The maiden aunts, huddled in the corners of the room, were smiling in their sleep. Jadine flared her nostrils in an effort not to yawn. Another cup of coffee, another glass of port—nothing could bring her alive to the memories of an old man. I ought to be saying something, she thought. I ought to be asking questions and making comments instead of smiling and nodding like a puppet. Hoping there was a residue of interest in her eyes, she held her chin toward him and continued to smile—but only a little—in case what he was remembering was poignant but not happy.
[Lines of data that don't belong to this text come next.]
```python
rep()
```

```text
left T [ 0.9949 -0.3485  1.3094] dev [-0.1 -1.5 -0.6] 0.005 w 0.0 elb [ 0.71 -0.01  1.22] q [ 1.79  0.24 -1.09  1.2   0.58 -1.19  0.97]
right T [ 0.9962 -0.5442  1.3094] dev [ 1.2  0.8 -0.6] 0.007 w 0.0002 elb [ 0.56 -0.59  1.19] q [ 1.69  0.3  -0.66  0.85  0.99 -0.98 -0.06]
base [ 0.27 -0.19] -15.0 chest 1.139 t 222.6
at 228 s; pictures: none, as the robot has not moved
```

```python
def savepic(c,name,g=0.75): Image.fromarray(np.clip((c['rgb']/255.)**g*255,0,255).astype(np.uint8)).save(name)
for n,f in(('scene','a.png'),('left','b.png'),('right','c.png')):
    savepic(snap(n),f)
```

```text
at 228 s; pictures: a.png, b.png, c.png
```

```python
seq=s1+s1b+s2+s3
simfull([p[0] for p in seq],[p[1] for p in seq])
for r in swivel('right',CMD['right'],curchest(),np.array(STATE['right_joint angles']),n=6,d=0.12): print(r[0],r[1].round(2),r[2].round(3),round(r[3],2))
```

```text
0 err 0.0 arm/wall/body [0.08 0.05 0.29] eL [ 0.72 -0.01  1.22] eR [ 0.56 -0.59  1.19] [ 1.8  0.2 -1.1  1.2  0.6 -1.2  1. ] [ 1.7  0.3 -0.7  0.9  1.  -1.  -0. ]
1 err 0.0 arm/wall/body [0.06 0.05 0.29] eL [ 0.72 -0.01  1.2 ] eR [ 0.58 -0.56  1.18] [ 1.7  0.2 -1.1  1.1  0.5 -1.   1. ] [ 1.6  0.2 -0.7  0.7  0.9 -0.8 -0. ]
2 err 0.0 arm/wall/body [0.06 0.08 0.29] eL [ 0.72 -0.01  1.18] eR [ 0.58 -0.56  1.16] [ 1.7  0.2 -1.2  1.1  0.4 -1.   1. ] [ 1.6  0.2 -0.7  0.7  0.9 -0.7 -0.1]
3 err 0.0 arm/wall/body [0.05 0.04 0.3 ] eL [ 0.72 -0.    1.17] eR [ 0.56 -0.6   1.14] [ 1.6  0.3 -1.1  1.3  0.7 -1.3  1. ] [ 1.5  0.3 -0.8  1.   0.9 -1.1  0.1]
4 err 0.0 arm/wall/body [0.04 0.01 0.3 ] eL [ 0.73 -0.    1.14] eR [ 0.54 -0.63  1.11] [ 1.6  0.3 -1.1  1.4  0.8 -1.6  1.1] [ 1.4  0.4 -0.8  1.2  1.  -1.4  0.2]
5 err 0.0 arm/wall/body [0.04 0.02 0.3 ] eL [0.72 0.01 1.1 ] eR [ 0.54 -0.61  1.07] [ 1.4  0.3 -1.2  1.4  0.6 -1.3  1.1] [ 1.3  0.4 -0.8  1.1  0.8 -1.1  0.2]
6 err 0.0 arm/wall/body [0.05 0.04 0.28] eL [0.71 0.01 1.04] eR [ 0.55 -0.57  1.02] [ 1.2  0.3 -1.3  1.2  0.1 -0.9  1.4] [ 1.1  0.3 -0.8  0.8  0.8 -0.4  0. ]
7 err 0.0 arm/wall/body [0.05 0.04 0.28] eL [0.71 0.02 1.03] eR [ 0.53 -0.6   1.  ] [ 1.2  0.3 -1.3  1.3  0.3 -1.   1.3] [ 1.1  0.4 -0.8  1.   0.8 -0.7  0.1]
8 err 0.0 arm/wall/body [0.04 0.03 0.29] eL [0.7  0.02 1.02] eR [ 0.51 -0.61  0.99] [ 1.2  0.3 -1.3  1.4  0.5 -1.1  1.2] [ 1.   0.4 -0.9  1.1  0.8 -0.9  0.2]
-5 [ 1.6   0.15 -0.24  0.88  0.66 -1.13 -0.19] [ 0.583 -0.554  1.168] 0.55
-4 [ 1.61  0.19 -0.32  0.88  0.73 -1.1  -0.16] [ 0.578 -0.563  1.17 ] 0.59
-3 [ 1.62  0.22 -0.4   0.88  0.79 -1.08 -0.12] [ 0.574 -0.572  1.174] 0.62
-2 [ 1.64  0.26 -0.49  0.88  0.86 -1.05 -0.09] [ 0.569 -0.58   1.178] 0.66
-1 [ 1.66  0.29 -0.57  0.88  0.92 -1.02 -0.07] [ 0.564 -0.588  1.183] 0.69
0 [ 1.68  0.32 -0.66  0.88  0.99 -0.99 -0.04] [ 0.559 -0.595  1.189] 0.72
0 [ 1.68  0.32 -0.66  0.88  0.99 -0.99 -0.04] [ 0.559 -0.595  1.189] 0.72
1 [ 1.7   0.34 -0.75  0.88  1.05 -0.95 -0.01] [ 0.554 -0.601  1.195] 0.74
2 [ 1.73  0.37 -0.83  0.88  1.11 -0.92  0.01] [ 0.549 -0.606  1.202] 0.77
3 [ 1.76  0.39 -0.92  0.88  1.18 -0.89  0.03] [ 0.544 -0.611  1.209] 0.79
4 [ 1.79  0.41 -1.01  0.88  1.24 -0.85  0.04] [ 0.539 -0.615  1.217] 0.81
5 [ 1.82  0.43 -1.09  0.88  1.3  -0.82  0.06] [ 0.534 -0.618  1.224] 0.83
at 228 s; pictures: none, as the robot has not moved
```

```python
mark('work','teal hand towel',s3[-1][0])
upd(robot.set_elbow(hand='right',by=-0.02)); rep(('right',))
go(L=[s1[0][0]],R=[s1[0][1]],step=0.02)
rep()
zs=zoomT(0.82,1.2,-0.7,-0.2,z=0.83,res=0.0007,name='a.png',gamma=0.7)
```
Long ago she had given up trying to be deft or profound or anything in the company of people she was not interested in, who didn’t thrill her. Gazing at her stem of crystal she knew that whatever he was saying, her response was going to miss the point entirely. Her mind was in automatic park. She played with the little bit of port, gently swirling it around the well of her glass. “Sunday,” he was saying with the bell-full voice of ownership like “in the land” or “the whole of London” or “
tout
Paris.” He had a smile like Sunday. His Sunday. She wondered what Sunday was to this tall, thin man with eyes like the gloaming. Light? Warmth? A drawing room full of flowers? He was pouring himself a fifth glass of wine, too morose, too preoccupied with Sundays to think of offering her more. The peaches and walnuts were quiet in their silver bowls. She took a cigarette from a crystal cigarette holder. Next to it lay a round matchbox patterned like an Indian carpet. Inside were tiny white matchsticks with speckled gold heads that exploded with a hiss when struck. Three months, no two, and the quiet to which the house succumbed at night still disturbed her. Sunset, three minutes of Titian blue, and deep night. And with it a solid earthbound silence. No crickets, no frogs, no mosquitoes up here. Only the sounds, heard or imagined, that humans made. The hiss of a gold-headed match; the short cascade of wine into a goblet; the faint, very faint, click and clatter of the kitchen being tidied, and now a scream so loud and full of terror it woke the maiden aunts from their sleep in the corners of the room. And when they saw those blue-if-it’s-a-boy blue eyes gone white with fear, they fled, pulling their maiden hair behind them.